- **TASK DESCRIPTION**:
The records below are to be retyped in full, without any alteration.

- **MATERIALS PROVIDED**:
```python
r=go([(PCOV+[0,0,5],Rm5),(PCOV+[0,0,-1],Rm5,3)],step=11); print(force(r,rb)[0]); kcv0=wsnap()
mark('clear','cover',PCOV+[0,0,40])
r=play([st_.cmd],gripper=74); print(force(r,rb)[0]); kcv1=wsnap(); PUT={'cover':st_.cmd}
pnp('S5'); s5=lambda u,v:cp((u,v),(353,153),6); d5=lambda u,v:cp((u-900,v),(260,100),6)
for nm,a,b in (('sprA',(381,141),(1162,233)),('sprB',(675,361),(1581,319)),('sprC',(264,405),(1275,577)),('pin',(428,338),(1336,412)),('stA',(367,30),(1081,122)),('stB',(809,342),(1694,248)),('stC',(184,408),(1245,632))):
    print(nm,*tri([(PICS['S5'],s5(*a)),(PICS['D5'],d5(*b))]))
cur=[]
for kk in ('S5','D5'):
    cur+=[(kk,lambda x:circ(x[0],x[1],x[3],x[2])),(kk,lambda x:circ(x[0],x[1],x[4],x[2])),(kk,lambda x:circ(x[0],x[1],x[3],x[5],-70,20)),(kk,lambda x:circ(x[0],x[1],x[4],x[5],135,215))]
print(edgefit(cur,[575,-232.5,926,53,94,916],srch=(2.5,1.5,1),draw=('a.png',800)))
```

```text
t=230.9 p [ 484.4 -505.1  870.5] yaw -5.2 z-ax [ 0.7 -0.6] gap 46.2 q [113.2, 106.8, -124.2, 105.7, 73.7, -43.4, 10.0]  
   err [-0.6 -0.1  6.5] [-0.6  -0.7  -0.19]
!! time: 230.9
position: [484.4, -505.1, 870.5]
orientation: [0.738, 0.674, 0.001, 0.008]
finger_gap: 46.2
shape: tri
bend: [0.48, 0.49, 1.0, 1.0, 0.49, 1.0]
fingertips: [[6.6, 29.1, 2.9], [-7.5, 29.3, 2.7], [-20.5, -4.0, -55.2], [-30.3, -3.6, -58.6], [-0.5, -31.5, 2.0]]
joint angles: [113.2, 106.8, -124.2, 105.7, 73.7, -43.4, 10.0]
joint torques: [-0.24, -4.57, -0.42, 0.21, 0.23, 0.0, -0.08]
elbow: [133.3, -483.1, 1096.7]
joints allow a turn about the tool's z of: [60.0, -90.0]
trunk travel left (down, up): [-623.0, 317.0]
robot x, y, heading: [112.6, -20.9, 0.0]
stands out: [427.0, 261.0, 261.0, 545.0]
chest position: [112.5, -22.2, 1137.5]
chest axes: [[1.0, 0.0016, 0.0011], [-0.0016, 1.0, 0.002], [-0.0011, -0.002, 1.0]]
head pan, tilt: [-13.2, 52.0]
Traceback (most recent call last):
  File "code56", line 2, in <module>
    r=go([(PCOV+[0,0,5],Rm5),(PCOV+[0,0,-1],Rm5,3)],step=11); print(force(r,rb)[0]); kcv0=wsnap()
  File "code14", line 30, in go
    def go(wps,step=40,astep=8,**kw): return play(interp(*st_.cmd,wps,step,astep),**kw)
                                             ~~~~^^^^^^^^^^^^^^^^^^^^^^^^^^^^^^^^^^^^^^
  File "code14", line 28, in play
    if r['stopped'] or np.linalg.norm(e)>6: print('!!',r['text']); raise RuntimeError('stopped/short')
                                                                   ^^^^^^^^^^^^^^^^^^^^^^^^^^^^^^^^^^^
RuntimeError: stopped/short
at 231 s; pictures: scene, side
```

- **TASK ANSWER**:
```python
r=go([(PCOV+[0,0,5],Rm5),(PCOV+[0,0,-1],Rm5,3)],step=11); print(force(r,rb)[0]); kcv0=wsnap()
mark('clear','cover',PCOV+[0,0,40])
r=play([st_.cmd],gripper=74); print(force(r,rb)[0]); kcv1=wsnap(); PUT={'cover':st_.cmd}
pnp('S5'); s5=lambda u,v:cp((u,v),(353,153),6); d5=lambda u,v:cp((u-900,v),(260,100),6)
for nm,a,b in (('sprA',(381,141),(1162,233)),('sprB',(675,361),(1581,319)),('sprC',(264,405),(1275,577)),('pin',(428,338),(1336,412)),('stA',(367,30),(1081,122)),('stB',(809,342),(1694,248)),('stC',(184,408),(1245,632))):
    print(nm,*tri([(PICS['S5'],s5(*a)),(PICS['D5'],d5(*b))]))
cur=[]
for kk in ('S5','D5'):
    cur+=[(kk,lambda x:circ(x[0],x[1],x[3],x[2])),(kk,lambda x:circ(x[0],x[1],x[4],x[2])),(kk,lambda x:circ(x[0],x[1],x[3],x[5],-70,20)),(kk,lambda x:circ(x[0],x[1],x[4],x[5],135,215))]
print(edgefit(cur,[575,-232.5,926,53,94,916],srch=(2.5,1.5,1),draw=('a.png',800)))
```

```text
t=230.9 p [ 484.4 -505.1  870.5] yaw -5.2 z-ax [ 0.7 -0.6] gap 46.2 q [113.2, 106.8, -124.2, 105.7, 73.7, -43.4, 10.0]  
   err [-0.6 -0.1  6.5] [-0.6  -0.7  -0.19]
!! time: 230.9
position: [484.4, -505.1, 870.5]
orientation: [0.738, 0.674, 0.001, 0.008]
finger_gap: 46.2
shape: tri
bend: [0.48, 0.49, 1.0, 1.0, 0.49, 1.0]
fingertips: [[6.6, 29.1, 2.9], [-7.5, 29.3, 2.7], [-20.5, -4.0, -55.2], [-30.3, -3.6, -58.6], [-0.5, -31.5, 2.0]]
joint angles: [113.2, 106.8, -124.2, 105.7, 73.7, -43.4, 10.0]
joint torques: [-0.24, -4.57, -0.42, 0.21, 0.23, 0.0, -0.08]
elbow: [133.3, -483.1, 1096.7]
joints allow a turn about the tool's z of: [60.0, -90.0]
trunk travel left (down, up): [-623.0, 317.0]
robot x, y, heading: [112.6, -20.9, 0.0]
stands out: [427.0, 261.0, 261.0, 545.0]
chest position: [112.5, -22.2, 1137.5]
chest axes: [[1.0, 0.0016, 0.0011], [-0.0016, 1.0, 0.002], [-0.0011, -0.002, 1.0]]
head pan, tilt: [-13.2, 52.0]
Traceback (most recent call last):
  File "code56", line 2, in <module>
    r=go([(PCOV+[0,0,5],Rm5),(PCOV+[0,0,-1],Rm5,3)],step=11); print(force(r,rb)[0]); kcv0=wsnap()
  File "code14", line 30, in go
    def go(wps,step=40,astep=8,**kw): return play(interp(*st_.cmd,wps,step,astep),**kw)
                                             ~~~~^^^^^^^^^^^^^^^^^^^^^^^^^^^^^^^^^^^^^^
  File "code14", line 28, in play
    if r['stopped'] or np.linalg.norm(e)>6: print('!!',r['text']); raise RuntimeError('stopped/short')
                                                                   ^^^^^^^^^^^^^^^^^^^^^^^^^^^^^^^^^^^
RuntimeError: stopped/short
at 231 s; pictures: scene, side
```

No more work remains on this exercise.